And yeah, that going from feeling like you’re not good enough. And having that show up as maybe perfectionism and people pleasing and how that can really be draining and can take over, take over your life and, and have an impact on your friendships too. Huh?

Vicky Otter
Yeah, absolutely. Yeah. And it can work so subtly as well, you don’t even realise. Like I didn’t, I didn’t realise that the reason I was doing those things was because I was trying to fill a hole, it was coming from a sense of lack. I just hadn’t seen that. And so you’re just going about your life living quite automatically, or thinking that’s just who I am. That’s just how I am. That’s just what I do. without realising that. The such a like, I don’t know, to say you’re making it up seems maybe a little bit too insensitive, but I mean it in like the gentlest way. Like, I think of myself and like looking at myself, listening to myself saying that I’m not good enough and just wanting to like hold myself and say, you’re making that up. That’s not true. Like it’s just not true. And no matter how much it looks like it’s true. And it just isn’t.

But also the there’s a sense in me as well of although I say you’re making it up, it’s not like a personal responsibility that you’re making it up, because that would just feed into that I’m not good enough. Like it did with me. I’d get myself in a real spiral, like, Oh, it’s okay, I’m making it up. Oh, I’m making it up. Why am I making it up? I’m so bad. I’m so useless. I’m so rubbish, I should be doing better. I the fact that I wasn’t good enough, kind of was like a self fulfilling weird thing. So yeah. So when I say that, I want to kind of reassure myself and anyone else who feels like this, that they’re making it up. It’s not on you. It’s not like you’ve personally made it up. It’s just that it’s being brought to life in your mind. And it looks true, because the mind is meant to make things look true. But equally, if we’re making it up, there’s so much potential for it for it to fall away, and for us to live in a different reality.

Hayley Stanton
Okay, so you’ve got this real sense that you were making this up, and I can very much relate to that. And I’ve looked into a lot of the research that shares about how these beliefs are passed from generation to generation to generation, it’s not on you. It’s not on your parents. It’s just something that is there that at some point we want to stop and we want to look at and go, whose belief is this? Is this really true?

There I think a lot of a lot of them, especially young women are taught that they should be kind and they should, you know, this is where the people pleasing comes in and it that can really easily feed into that sense that we’re not good enough. So what was it that you saw that moved you from being not good enough to I am good enough?

Vicky Otter
Great question. Okay. What did I see? I think there are two elements to that. So one of them I’ve already kind of talked about in terms of seeing more about thought. And that just because a thought shows up in your mind, it doesn’t make it true.

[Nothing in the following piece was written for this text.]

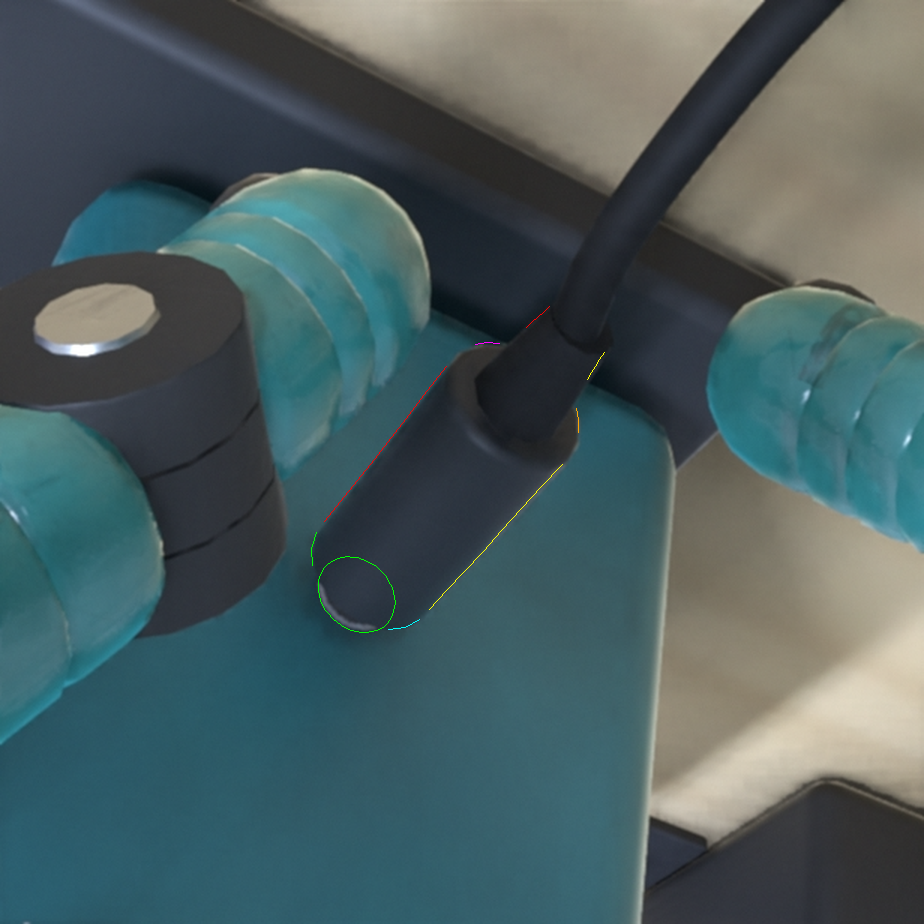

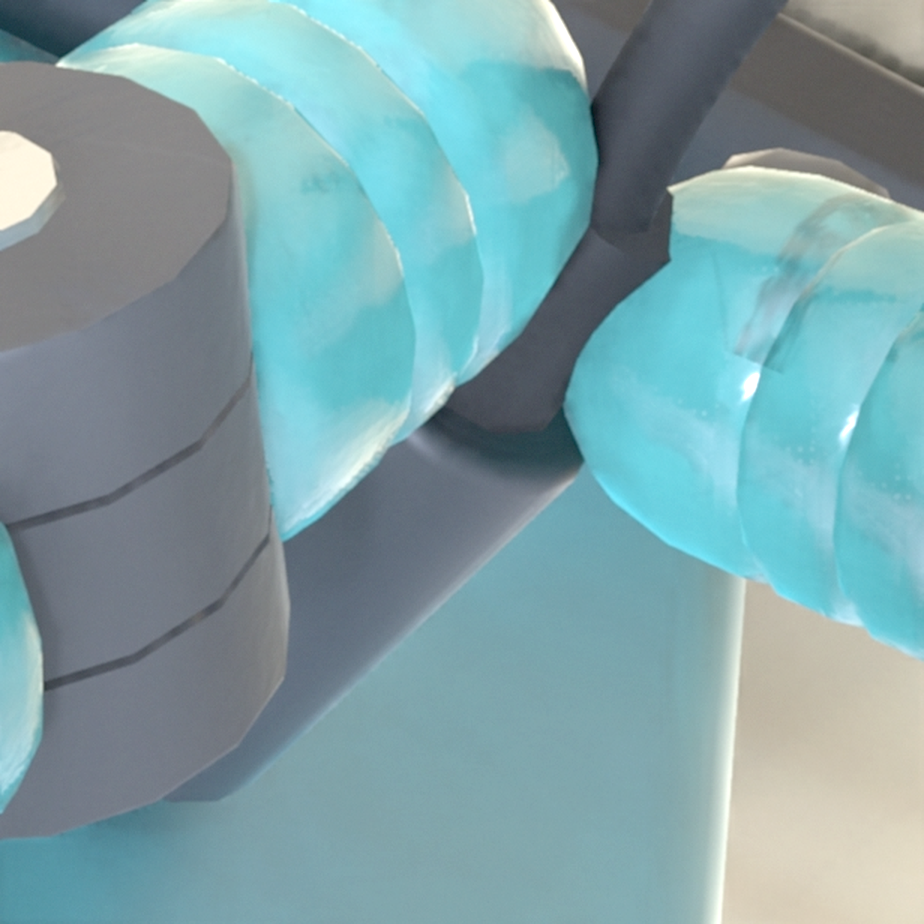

And so, I think seeing more about that more about the nature of thought. So what do I mean by nature of thought, I mean, the fact that it comes and it goes, that it’s transient, that it is infinite, that it can make up anything, it’s like, um, it’s like, if you have a piece of Play Doh, and you, you make one thing with it, and then you go, Okay, I’m gonna make something else. Now you put it back to its like, original, and then you make something else. And the power of thought that we have in this is just like that. So what we have made up with a little play doh, maybe I’m not good enough, the potential is always that you can put that back down again, and make up make something else from it. So seeing the potential of thought to kind of be new and fresh, has been really helpful.

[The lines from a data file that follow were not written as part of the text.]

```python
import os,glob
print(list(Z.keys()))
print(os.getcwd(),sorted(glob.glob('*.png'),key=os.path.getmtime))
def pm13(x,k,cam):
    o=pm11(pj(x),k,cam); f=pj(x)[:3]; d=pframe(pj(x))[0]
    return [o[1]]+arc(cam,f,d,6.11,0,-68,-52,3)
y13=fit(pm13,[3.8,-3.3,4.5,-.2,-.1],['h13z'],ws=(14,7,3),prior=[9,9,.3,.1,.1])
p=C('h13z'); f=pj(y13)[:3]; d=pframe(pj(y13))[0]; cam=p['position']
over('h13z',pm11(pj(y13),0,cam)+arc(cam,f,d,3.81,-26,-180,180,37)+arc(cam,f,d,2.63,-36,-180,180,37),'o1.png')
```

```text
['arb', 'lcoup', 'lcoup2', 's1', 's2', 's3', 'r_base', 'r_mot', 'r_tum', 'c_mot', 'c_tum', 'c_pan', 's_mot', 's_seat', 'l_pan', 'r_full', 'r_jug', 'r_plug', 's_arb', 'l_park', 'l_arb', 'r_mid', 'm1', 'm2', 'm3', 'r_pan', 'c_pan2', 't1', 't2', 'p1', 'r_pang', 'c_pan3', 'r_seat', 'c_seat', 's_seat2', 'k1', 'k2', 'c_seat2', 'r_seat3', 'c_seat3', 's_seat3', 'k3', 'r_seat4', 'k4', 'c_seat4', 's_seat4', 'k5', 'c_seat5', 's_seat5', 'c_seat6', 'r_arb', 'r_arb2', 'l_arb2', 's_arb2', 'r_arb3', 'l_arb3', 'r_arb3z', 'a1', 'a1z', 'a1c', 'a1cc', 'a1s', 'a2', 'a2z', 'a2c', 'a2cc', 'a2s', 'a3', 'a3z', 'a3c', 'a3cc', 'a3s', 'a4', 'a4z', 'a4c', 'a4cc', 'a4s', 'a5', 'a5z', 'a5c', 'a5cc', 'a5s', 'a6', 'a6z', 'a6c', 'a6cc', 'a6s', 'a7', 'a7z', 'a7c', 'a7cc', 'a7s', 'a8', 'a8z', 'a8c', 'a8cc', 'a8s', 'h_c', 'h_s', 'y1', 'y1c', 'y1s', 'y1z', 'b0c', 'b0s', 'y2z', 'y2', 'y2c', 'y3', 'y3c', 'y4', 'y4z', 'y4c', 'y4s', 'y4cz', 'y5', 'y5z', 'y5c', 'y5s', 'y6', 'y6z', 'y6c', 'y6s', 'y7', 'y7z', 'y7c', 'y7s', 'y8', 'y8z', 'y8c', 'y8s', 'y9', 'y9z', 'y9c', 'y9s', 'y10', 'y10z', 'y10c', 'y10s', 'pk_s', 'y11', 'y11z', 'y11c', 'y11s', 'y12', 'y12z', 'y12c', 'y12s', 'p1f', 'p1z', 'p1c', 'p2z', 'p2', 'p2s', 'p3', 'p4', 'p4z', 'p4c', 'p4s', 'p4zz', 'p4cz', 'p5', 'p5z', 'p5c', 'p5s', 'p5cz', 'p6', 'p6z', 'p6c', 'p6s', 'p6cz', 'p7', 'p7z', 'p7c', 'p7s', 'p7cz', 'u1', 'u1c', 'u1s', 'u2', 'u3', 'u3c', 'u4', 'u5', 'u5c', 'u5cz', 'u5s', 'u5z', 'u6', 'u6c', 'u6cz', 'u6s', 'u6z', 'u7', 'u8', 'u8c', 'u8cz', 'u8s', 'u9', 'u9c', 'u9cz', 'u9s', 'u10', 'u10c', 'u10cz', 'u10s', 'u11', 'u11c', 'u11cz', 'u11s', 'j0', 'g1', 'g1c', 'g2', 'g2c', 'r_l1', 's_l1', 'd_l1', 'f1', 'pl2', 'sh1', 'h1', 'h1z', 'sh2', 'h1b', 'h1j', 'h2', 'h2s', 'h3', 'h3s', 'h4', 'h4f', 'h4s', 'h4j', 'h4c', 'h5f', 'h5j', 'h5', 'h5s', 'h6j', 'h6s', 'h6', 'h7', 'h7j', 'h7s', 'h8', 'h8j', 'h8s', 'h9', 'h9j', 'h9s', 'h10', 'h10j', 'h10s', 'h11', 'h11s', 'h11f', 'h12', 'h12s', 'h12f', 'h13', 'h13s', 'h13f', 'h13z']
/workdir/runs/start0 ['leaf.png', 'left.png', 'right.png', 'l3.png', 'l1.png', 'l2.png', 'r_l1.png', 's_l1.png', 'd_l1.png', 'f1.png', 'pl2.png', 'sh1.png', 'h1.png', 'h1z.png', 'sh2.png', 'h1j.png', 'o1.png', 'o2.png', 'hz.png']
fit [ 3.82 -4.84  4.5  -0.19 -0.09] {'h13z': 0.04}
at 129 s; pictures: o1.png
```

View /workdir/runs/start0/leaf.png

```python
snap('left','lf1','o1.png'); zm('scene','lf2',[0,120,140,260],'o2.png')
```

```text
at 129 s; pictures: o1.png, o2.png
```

With the fact that we end up in old kind of repetitive thoughts that look really true and real. And we think the fact that we’ve had them for a long time might mean that they’re true. Oh, that one again, God, this really must be telling me something about myself. Like it kind of makes them seem more solid somehow. But they’re just like the mind is a habitual machine, or the brain should I say is a habitual machine, right? And thank goodness, our brains healthy, our hearts, breathe our lungs, like, I really want it to know how to do a habit. But when it’s a habit of, I’m not good enough, see how you’re not good enough. See how you’re not good enough. Oh, that wasn’t very good. But you could have done that better. When it’s habitual, like that. Not that good an idea to buy into it. So just kind of seeing what seeing that it can be on repeat and not mean anything about you. So I think that’s one element of it. That really kind of, I guess, the psychology side, just seeing that. This is what psychology is like. And it’s not, we just don’t have to believe it.

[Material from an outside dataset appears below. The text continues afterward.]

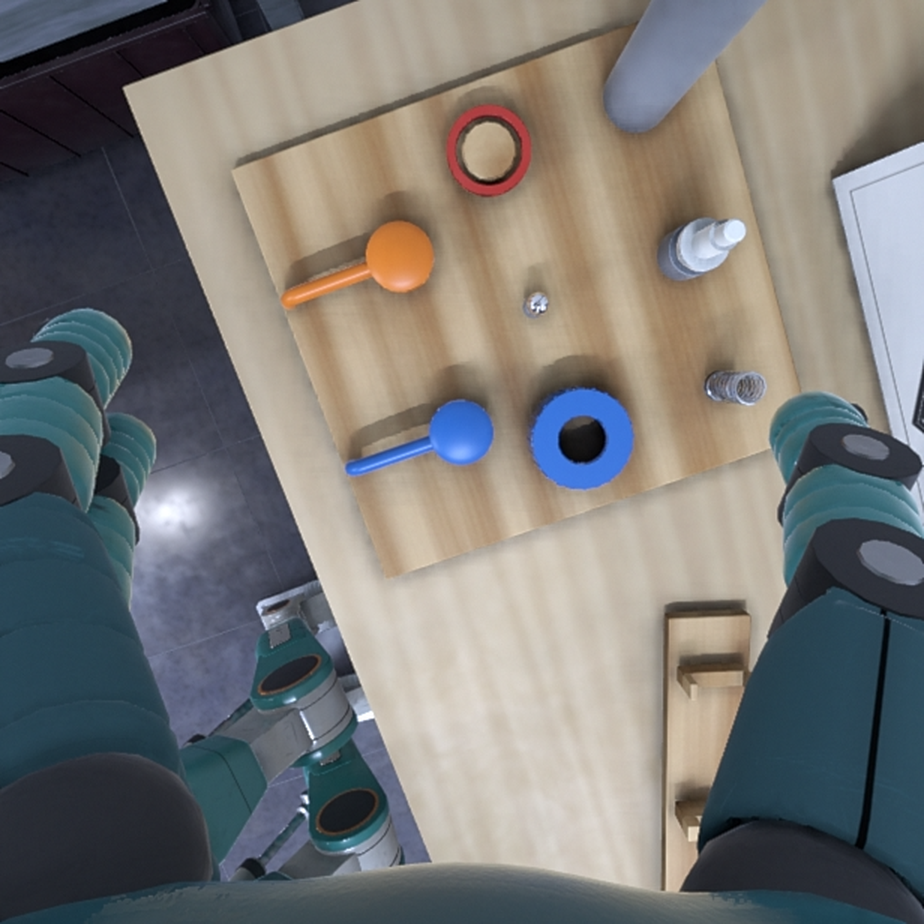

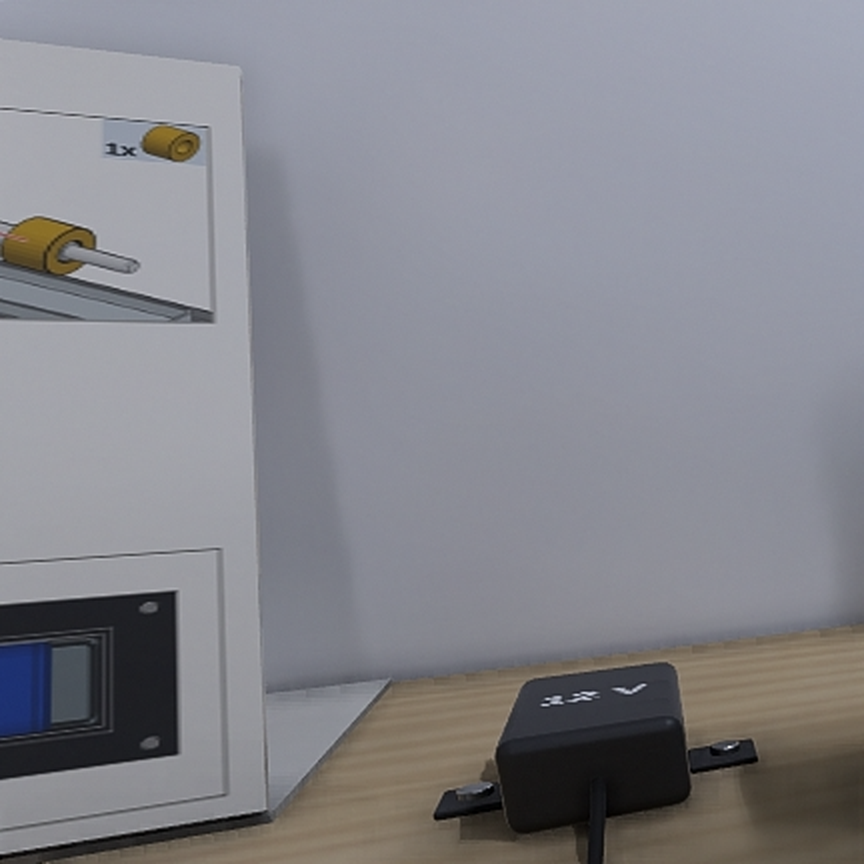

And then the other side of that, I would say was this spiritual realisation. Which is what really shifts, I would say, this is the part that really shifted it for me was seeing more about who I truly am. So when I thought I was the girl who wasn’t good enough, I lived from that. I lived that. So that, like I said, that showed up working really hard, trying to hold friendships in place, people pleasing. And then I came to see that I was greater than that, that who I really was, was this, like, amazing creation of the universe. Like, we can kind of get into the idea that, like you said, like we separate the body and the mind. We separate ourselves from nature from the natural world. As if like there’s nature we can go out in nature, we forget we are nature. Right? We are that intelligence, we hold that same intelligence that turns like, spring into summer, summer into autumn, the same intelligence that spins the planets, the same intelligence that turns a tiny acorn into a giant oak tree, same intelligence running us. We are that intelligence. And so when I came to see that, I remember that there was like this phrase, and it just stayed with me. I came to see that I was the universe expressing itself in human form.

Hayley Stanton
Oh, that’s beautiful.

Vicky Otter
Yeah, well, just and Whoa, if that’s really what I am, the belief that I’m not good enough, just could not sit with that. It just, that’s impossible. If what I truly am is the universe expressing itself in human form. That’s it. There’s no not good enough about it. And so that was where the really big shift came. I saw the impossibility of not good enough when I saw who I really was. And, and so what I guess what some important to add is that it wasn’t like that realisation. It was so deep I felt it. So like, it was like a such a deeply experienced realisation, so kind of physically, mentally, emotionally.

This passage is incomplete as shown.